Phase velocity and source direction estimation using collocated measurements

Peter Gaebler

We introduce a study, in which the possibility of determining surface wave phase velocities and source directions from collocated measurements of translational and vertical rotational motions excited by ambient seismic noise sources is investigated.

Assuming plane, horizontally polarized shear waves, the information about the local phase velocity is contained in the amplitude ratio of transversal acceleration and rotation rate.

The first set of data consists out of data recorded at the geodetic observatory in Wettzell using the high quality rotational motion ringlaser sensor and the collocated STS2-broadband seismometer.

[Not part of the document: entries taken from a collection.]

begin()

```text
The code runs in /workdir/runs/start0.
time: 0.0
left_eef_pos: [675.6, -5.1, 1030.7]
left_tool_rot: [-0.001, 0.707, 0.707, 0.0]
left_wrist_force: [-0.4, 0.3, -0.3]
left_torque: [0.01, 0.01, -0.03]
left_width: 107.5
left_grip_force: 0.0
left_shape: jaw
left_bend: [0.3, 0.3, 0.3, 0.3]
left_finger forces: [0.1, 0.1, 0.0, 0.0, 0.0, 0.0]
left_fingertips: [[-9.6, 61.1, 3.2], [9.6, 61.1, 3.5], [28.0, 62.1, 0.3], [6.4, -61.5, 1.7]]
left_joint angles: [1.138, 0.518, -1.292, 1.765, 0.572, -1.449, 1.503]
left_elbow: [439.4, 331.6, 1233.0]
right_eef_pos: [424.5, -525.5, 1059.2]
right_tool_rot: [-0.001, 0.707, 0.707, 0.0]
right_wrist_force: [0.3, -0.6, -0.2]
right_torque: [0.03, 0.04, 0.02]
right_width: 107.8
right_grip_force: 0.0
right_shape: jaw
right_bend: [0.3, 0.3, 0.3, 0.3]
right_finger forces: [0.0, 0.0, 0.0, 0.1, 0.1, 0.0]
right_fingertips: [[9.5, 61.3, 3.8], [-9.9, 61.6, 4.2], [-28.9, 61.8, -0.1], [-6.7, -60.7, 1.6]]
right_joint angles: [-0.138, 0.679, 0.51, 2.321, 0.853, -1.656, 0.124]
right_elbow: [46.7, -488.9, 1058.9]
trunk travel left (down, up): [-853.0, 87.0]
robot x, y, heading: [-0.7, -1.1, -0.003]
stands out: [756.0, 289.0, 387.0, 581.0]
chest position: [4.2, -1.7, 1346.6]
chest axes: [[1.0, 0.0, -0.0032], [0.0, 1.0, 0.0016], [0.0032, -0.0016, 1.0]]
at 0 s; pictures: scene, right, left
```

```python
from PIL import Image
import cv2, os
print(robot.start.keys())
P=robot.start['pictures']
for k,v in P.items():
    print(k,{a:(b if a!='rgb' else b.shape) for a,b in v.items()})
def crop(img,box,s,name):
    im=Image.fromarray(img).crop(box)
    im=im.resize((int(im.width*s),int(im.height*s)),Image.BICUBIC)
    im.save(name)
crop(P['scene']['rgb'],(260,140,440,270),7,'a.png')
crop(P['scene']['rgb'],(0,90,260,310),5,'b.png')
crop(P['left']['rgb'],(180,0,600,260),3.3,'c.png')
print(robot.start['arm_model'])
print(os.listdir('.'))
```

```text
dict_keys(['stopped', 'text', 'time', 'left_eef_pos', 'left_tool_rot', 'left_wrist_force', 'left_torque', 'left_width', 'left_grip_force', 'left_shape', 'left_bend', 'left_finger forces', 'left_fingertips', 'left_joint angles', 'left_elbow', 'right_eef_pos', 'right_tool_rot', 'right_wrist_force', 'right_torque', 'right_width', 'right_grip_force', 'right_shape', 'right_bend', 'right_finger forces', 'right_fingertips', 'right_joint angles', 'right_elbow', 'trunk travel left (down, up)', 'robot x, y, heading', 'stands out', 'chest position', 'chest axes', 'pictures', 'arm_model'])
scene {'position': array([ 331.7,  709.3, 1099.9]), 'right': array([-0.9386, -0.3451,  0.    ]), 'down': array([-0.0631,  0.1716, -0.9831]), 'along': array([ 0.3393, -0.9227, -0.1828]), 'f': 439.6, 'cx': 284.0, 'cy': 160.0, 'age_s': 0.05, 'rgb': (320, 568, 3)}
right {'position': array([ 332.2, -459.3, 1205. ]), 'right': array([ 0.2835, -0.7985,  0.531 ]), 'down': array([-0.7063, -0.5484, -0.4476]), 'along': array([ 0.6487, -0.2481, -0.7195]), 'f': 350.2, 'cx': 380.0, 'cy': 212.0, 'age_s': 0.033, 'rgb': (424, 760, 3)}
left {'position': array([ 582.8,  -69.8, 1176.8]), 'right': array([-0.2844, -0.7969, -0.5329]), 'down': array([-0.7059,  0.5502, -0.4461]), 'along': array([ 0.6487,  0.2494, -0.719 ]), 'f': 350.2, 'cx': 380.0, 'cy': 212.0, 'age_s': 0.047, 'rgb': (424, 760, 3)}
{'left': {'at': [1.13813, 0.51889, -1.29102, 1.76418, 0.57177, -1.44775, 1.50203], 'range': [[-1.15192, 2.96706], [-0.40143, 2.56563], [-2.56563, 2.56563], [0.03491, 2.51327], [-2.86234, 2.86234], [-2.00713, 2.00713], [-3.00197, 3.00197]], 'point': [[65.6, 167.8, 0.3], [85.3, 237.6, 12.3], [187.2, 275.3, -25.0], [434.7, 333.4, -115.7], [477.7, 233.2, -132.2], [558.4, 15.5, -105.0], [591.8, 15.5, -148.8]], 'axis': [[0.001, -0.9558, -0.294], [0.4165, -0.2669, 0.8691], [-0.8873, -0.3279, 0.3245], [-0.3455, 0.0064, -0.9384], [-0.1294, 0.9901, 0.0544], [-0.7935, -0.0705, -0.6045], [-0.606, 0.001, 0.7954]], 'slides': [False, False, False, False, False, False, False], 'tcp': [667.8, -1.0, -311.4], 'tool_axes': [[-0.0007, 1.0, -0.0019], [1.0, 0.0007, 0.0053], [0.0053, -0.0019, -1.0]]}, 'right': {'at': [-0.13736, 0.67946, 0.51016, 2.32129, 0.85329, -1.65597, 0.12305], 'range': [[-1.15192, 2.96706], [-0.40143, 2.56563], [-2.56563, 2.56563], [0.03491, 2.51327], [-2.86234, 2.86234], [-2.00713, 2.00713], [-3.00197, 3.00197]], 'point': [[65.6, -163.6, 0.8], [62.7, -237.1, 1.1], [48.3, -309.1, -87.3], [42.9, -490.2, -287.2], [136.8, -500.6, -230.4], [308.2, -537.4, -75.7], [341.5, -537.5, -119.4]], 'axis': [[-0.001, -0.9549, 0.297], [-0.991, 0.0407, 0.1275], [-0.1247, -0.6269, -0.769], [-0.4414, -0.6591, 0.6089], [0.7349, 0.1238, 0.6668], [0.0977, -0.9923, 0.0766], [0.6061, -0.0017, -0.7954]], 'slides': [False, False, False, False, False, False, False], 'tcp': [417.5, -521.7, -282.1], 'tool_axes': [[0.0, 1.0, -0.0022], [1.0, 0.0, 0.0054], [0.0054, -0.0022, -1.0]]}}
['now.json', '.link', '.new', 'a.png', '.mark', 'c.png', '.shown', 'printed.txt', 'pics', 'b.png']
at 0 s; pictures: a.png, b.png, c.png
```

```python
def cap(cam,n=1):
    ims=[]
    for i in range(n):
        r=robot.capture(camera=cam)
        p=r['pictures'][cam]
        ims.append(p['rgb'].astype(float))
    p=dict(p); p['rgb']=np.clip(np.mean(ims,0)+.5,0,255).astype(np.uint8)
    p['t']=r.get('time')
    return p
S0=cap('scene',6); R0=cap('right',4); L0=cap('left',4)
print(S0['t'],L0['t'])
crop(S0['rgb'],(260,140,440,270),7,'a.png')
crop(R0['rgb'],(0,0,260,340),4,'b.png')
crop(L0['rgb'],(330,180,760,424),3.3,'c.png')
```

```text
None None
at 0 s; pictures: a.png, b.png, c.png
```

Data analysis shows the possibility of determining local phase velocities from ambient seismic noise data in the primary and secondary oceanic microseisms frequency band. Furthermore it is possible to estimate the backazimuthal direction of the generating areas of oceanic microseisms.

An additional data set was acquired using the portable angular motion sensor R1 and a Trillium compact broadband seismometer in field operation. Data analysis in the microseisms frequency band clearly showed the necessity of higher quality and more sensitive portable angular motion sensors. Investigations of ambient noise in the frequency band above 10 Hz were compared with results derived from seismic array measurements and show a clear consistency in the phase velocity estimation.